Many decision and optimization problems on graphs and databases can be expressed in the language of logic. Meta-algorithms are algorithms that are not restricted to one particular problem. They can solve all problems that can be expressed by certain logical formulas, which makes them a very flexible tool.Several such meta-algorithms are already known. For first order logic the corresponding problems can be solved on certain graph classes as long as the graph classes have specific structural properties. For the more powerful monadic second order logic such algorithms exist, too, but work only on more restricted graph classes.In counting problems the number and sizes of sets play an important role. Such problems cannot be expressed in first order logic or only in a restricted way, but are practically highly relevant. To model counting problems it is possible to define corresponding counting logics. In the last years some results were achieved in this area, but many questions are still open.The goal of this project is to investigate which counting problems can be solved on what graph classes by efficient meta-algorithms.
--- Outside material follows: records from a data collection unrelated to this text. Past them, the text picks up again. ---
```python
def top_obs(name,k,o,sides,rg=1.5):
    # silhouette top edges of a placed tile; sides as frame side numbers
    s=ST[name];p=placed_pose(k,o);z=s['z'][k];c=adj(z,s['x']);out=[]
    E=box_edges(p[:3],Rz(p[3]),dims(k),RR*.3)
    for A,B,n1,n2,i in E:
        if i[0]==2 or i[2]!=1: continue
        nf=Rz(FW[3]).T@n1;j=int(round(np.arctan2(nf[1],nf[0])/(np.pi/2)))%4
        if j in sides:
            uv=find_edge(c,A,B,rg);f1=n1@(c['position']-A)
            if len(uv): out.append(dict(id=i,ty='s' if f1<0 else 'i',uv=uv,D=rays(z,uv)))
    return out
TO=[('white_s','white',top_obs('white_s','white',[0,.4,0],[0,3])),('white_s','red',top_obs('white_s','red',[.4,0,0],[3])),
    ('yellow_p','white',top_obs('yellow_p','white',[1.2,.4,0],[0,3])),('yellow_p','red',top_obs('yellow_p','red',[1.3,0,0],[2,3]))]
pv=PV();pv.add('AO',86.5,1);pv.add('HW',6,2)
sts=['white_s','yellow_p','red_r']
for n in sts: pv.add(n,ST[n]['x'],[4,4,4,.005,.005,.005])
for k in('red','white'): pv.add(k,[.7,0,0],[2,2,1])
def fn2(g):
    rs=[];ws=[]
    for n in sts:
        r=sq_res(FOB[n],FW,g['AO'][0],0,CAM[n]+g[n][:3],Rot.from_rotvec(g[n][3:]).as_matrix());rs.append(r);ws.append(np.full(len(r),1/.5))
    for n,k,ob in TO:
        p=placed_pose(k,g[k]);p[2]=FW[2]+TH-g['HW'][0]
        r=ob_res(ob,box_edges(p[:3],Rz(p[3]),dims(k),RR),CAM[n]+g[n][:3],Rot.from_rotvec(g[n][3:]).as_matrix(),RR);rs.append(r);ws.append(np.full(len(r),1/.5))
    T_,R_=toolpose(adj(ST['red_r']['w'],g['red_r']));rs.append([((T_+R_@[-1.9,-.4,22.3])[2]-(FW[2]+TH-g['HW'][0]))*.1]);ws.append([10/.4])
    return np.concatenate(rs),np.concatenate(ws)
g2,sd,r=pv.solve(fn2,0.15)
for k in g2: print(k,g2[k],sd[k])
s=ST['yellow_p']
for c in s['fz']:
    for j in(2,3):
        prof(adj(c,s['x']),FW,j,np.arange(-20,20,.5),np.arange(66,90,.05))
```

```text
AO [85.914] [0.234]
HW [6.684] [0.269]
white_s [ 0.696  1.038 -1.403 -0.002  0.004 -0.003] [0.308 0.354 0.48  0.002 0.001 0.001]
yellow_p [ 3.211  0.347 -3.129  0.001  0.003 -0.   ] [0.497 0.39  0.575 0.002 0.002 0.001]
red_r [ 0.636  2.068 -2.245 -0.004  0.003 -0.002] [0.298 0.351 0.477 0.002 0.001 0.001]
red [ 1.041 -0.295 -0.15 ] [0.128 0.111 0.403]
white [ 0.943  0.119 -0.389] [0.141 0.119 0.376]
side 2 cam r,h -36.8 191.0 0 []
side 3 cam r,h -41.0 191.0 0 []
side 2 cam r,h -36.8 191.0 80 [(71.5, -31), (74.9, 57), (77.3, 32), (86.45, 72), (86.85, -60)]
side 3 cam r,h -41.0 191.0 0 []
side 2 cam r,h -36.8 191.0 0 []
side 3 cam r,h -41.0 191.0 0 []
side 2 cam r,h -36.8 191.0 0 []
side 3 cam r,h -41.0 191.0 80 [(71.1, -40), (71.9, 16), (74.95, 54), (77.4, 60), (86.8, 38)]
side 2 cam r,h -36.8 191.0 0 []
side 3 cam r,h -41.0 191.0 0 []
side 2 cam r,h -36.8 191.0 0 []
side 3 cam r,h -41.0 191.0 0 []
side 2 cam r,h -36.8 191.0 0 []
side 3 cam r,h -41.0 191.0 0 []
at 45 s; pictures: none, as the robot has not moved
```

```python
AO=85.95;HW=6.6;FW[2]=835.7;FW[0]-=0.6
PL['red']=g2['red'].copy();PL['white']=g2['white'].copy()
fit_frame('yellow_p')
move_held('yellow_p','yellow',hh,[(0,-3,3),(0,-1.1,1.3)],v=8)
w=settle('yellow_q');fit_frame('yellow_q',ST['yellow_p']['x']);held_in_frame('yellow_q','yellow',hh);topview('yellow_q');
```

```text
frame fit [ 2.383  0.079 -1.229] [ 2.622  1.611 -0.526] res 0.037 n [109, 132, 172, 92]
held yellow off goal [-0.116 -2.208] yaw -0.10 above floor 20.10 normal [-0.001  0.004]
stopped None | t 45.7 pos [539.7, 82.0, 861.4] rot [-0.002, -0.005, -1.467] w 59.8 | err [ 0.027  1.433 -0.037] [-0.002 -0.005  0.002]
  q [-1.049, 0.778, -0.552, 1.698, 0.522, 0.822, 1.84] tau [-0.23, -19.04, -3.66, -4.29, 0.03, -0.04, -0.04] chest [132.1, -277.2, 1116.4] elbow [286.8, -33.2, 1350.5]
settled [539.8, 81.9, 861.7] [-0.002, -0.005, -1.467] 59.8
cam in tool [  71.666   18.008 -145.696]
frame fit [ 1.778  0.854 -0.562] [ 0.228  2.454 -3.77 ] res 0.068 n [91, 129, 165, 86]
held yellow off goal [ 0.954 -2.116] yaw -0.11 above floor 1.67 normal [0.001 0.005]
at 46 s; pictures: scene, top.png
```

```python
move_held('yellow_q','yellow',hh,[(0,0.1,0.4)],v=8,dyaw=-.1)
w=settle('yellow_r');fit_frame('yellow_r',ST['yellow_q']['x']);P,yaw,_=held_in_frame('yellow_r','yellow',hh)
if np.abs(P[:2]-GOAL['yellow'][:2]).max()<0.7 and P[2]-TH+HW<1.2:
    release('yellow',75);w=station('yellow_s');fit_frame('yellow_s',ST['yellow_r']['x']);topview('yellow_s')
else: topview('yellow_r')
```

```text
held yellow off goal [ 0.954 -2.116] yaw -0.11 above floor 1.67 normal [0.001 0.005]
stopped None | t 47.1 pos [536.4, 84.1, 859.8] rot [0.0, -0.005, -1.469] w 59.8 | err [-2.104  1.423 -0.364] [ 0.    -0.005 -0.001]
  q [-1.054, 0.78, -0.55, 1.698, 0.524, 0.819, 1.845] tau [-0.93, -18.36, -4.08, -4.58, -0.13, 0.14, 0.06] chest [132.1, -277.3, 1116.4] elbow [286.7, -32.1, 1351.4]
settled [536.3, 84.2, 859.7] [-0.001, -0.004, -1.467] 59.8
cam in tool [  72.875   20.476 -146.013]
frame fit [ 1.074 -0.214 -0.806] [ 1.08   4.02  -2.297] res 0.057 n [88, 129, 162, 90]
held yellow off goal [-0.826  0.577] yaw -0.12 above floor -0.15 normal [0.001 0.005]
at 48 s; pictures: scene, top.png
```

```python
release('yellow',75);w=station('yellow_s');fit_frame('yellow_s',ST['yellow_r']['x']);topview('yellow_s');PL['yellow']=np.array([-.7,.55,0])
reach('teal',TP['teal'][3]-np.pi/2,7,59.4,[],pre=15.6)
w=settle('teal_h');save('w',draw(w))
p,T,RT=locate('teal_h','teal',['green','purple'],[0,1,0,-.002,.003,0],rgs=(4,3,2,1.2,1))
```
Here we want to distinguish between exact and approximate counting and also work on related problems like enumeration. Besides designing efficient algorithms we also want to find matching lower bounds. This line of research will be initiated by the following three problems that form a corner stone of the project:We consider a powerful counting logic, for which we already know that efficient evaluation is impossible even on very restricted graph classes. We want to design an efficient approximate evaluation algorithm for this logic.Furthermore we want to find meta-algorithms for counting problems with parity conditions by investigating first order logic with modulo counting.The partial dominating set problem is to find a set of vertices that dominate half of the graph. We investigate a counting logic that ispowerful enough to handle this and similar problems. In that way we want efficiently to solve several domination- and covering problems on graph classes that are as general as possible.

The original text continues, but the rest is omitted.